Just as his fiction offers insights into the state of Western culture, Jensen's travel books are more than just reportage about distant and exotic places. Most notable of his travel writings is the award-winning Jeg har set verden begynde, which was later translated as I Have Seen the World Begin: Travels through China, Cambodia, and Vietnam. As Library Journal writer Janet Ross noted, the book "combines personal observations, interactions, historical perspectives, political analysis, and self-examination." Jensen visits all the places one would expect a politically aware tourist to see in Asia, from China's Tiananmen Square to the killing fields of Cambodia and a Buddhist monastery, describing them with "Zen-like simplicity … and non-judgmental views," according to June Sawyers in the Chicago Tribune. Although a Publishers Weekly critic felt that the author's "very Western political view … compromises his analogies," the reviewer praised the "luminous" language Jensen uses in describing the lands he sees. Booklist contributor David Pitt concluded that I Have Seen the World Begin "transcends its genre."

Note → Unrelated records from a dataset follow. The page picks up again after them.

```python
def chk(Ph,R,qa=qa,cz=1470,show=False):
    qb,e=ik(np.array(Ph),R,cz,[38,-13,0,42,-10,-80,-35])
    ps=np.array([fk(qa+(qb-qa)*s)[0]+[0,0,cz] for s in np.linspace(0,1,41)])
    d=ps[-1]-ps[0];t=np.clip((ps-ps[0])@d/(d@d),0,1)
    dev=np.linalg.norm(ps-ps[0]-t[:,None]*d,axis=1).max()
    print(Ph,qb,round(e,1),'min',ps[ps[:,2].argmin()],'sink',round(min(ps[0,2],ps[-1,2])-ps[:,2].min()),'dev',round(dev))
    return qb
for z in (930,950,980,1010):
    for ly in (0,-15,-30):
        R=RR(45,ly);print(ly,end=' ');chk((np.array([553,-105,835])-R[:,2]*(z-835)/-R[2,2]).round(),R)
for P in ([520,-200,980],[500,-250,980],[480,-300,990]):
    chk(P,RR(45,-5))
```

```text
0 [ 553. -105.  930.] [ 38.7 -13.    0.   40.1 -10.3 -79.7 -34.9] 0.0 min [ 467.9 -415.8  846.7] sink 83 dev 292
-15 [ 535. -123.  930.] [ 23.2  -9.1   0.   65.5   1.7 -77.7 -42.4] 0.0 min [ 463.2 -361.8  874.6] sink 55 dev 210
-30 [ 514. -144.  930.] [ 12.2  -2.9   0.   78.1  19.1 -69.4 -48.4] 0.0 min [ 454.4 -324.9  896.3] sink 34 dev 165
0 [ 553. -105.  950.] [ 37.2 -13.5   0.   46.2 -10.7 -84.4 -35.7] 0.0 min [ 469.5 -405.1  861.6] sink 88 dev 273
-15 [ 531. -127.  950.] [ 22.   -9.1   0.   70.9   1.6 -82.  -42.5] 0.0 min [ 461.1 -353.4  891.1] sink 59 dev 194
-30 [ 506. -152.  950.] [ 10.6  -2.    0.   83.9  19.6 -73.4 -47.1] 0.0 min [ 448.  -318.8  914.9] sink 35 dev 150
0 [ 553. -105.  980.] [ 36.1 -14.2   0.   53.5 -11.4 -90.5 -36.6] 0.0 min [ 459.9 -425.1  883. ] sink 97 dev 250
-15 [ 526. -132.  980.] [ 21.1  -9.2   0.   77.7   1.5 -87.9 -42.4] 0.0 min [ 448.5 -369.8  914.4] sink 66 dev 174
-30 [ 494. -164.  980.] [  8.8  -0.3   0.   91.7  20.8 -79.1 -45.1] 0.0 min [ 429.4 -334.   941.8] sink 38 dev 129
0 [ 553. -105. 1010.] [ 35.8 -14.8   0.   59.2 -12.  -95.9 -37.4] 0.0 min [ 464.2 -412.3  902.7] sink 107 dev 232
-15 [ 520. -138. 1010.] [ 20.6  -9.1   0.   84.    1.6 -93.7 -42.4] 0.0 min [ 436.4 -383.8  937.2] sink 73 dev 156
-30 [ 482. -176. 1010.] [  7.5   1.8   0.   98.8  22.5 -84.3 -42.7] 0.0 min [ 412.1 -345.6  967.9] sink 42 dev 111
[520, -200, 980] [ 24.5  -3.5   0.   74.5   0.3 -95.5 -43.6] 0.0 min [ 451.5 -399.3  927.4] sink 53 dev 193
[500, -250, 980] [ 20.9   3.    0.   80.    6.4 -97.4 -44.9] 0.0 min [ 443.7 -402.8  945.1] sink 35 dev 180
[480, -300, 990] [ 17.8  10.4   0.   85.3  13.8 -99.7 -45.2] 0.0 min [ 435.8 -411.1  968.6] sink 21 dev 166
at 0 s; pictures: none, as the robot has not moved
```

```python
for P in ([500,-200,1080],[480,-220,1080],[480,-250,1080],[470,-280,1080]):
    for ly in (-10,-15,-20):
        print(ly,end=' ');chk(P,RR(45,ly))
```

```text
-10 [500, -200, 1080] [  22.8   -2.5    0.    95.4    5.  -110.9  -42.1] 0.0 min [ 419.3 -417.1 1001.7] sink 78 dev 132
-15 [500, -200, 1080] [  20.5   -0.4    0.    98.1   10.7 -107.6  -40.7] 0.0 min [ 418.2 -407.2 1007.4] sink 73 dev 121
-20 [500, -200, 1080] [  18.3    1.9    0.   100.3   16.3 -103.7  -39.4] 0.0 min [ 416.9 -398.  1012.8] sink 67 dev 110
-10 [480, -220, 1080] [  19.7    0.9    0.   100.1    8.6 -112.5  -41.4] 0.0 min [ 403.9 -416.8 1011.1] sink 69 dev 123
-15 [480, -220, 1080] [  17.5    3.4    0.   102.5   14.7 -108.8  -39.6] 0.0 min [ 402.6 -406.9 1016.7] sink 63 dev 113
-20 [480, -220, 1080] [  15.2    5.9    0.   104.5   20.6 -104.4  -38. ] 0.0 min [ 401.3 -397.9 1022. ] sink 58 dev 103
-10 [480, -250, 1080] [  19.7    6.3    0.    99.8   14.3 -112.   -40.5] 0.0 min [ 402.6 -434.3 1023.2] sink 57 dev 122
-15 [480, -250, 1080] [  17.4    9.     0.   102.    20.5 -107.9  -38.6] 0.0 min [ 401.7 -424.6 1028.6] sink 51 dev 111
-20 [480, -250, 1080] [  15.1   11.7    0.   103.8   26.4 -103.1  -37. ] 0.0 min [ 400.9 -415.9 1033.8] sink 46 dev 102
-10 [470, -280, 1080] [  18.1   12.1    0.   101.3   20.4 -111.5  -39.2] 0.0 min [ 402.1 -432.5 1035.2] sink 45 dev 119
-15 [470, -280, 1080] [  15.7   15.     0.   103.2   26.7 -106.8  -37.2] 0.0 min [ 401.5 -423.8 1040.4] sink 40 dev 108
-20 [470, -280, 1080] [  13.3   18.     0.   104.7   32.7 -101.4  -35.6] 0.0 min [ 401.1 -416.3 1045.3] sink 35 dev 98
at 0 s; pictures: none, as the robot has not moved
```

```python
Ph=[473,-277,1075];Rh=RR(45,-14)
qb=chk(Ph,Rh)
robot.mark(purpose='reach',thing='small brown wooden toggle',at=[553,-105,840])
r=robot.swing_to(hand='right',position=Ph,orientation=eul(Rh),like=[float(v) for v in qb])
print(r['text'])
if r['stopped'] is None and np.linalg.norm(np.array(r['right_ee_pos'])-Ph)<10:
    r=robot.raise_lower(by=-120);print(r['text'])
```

BIOGRAPHICAL AND CRITICAL SOURCES:

PERIODICALS

Booklist, February 15, 2002, David Pitt, review of I Have Seen the World Begin: Travels through China, Cambodia, and Vietnam, p. 986.

Chicago Tribune, May 19, 2002, June Sawyers, "The Resourceful Traveler," review of I Have Seen the World Begin, p. 18.

Kirkus Reviews, January 15, 2002, review of I Have Seen the World Begin, p. 86.

Library Journal, March 1, 2002, Janet Ross, review of I Have Seen the World Begin, p. 129.

Observer (London, England), January 8, 1995, Roger Clarke, review of Earth in the Mouth: A Story, p. 21.

Publishers Weekly, February 18, 2002, review of I Have Seen the World Begin, p. 89.

Spectator (London, England), January 27, 2001, Richard West, "Under Western Eyes," review of I Have Seen the World Begin, p. 54.

Times Literary Supplement, February 16, 2001, Lucretia Stewart, "Intimate Strangers," review of I Have Seen the World Begin, p. 30.

World Literature Today, spring, 1989, Svend Birke Espegård, review of Kannibalernes nadver, p. 315; winter, 1993, Svend Birke Espegård, review of Jorden i munden, pp. 190-191.